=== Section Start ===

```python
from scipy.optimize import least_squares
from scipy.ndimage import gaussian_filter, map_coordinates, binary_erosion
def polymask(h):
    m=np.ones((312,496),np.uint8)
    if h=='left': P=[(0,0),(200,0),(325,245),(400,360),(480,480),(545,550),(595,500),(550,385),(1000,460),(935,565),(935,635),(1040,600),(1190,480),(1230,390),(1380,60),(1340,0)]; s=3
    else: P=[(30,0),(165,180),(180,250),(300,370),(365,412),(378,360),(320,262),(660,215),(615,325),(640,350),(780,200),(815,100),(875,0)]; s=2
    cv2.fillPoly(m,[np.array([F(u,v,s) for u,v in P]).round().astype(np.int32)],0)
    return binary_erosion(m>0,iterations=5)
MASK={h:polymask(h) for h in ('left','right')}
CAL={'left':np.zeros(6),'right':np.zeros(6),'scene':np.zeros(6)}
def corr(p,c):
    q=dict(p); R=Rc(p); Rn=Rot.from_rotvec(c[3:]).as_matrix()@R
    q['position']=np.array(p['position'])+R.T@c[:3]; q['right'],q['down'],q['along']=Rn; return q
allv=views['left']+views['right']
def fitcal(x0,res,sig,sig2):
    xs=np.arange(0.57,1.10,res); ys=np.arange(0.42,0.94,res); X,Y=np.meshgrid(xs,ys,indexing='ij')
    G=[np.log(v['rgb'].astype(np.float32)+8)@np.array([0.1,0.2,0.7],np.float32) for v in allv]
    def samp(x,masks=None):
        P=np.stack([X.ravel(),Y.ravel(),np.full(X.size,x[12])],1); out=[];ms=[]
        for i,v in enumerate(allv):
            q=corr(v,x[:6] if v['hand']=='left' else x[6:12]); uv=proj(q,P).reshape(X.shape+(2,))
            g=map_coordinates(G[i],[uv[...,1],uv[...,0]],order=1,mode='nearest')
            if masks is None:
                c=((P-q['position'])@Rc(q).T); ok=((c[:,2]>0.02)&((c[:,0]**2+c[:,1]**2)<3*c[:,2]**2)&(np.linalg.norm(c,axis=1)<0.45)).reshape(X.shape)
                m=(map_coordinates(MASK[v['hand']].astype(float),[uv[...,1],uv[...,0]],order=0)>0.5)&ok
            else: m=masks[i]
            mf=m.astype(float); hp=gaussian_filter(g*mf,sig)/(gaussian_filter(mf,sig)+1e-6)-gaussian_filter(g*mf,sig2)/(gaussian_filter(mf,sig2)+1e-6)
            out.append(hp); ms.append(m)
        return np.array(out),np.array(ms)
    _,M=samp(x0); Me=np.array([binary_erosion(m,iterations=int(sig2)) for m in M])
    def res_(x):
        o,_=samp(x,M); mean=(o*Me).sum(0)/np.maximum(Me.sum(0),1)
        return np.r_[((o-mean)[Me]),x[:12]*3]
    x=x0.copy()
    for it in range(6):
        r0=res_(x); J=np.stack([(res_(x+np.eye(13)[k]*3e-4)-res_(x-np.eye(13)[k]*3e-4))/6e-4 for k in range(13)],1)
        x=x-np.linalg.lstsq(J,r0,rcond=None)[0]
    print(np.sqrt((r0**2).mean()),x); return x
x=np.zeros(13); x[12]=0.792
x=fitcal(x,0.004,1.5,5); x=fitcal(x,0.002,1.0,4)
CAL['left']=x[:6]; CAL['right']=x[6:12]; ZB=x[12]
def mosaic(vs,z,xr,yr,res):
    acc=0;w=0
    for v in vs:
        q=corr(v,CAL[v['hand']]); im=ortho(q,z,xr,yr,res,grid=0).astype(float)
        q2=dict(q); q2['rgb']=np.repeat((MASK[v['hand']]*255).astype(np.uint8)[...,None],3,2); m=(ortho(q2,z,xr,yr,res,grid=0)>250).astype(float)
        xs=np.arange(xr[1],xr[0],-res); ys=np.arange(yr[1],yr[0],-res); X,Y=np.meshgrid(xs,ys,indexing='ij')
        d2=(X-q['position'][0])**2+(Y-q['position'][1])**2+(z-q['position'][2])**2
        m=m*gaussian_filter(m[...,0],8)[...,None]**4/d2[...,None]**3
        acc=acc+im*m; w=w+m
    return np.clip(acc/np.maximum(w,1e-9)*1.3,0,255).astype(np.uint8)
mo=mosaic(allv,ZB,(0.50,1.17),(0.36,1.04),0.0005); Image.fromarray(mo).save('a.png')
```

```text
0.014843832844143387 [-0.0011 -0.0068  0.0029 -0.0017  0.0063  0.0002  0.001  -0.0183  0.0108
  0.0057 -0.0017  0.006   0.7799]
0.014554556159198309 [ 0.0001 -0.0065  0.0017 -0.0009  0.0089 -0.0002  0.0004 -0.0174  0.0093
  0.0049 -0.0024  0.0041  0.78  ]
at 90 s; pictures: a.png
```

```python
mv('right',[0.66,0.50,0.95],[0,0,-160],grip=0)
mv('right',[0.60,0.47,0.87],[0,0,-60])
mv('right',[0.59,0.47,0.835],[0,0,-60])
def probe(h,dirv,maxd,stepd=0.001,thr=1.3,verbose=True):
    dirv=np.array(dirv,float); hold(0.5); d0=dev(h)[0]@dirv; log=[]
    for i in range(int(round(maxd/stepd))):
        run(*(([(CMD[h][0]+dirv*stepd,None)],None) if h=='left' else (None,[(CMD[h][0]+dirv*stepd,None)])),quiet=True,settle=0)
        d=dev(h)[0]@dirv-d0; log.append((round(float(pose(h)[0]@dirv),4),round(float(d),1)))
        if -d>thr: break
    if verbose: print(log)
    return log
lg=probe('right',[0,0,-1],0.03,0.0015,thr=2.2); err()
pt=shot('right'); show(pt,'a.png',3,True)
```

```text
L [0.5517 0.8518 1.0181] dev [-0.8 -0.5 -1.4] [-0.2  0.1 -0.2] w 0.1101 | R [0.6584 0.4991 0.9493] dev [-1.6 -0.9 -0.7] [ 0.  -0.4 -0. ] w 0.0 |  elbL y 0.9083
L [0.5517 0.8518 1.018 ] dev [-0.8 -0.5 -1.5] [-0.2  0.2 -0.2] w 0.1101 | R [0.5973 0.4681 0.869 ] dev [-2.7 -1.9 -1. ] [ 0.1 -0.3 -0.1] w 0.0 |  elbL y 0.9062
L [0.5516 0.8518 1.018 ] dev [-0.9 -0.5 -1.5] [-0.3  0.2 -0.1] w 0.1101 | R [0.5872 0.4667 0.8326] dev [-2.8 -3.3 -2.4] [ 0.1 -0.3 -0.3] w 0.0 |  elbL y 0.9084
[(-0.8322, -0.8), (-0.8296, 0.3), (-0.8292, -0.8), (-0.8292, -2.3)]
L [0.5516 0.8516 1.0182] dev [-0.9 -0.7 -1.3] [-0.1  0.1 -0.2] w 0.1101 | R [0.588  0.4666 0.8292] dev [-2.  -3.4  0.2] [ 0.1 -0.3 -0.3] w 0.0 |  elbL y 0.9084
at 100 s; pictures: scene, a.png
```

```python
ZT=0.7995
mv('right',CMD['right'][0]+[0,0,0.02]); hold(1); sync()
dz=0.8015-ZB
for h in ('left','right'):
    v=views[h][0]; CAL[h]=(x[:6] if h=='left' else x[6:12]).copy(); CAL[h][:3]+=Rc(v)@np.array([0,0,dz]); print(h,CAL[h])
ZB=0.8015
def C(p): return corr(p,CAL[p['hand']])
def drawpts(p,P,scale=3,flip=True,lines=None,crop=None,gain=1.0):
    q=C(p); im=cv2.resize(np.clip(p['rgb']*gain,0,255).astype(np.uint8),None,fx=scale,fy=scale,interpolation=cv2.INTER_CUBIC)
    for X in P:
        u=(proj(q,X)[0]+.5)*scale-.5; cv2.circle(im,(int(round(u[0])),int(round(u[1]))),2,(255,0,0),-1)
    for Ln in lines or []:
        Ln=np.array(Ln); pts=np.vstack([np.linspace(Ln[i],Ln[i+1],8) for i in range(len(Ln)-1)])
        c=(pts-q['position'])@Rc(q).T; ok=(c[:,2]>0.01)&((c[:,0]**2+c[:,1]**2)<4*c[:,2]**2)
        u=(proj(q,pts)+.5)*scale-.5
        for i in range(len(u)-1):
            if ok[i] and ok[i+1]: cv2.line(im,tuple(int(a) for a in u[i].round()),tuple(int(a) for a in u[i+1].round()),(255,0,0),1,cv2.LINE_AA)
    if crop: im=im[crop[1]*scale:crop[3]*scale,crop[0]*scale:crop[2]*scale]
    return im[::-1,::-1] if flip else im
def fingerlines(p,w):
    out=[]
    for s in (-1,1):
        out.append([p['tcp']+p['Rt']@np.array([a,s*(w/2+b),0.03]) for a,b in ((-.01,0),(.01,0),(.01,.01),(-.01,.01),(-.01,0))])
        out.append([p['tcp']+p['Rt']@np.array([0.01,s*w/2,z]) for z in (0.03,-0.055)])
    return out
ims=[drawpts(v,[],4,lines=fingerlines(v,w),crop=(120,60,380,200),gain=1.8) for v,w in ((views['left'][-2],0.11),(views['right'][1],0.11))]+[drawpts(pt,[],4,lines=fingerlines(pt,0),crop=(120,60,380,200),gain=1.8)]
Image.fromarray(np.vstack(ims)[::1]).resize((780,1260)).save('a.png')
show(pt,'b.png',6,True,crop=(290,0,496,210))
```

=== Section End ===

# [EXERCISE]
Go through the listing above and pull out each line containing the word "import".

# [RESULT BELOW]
from scipy.optimize import least_squares
from scipy.ndimage import gaussian_filter, map_coordinates, binary_erosion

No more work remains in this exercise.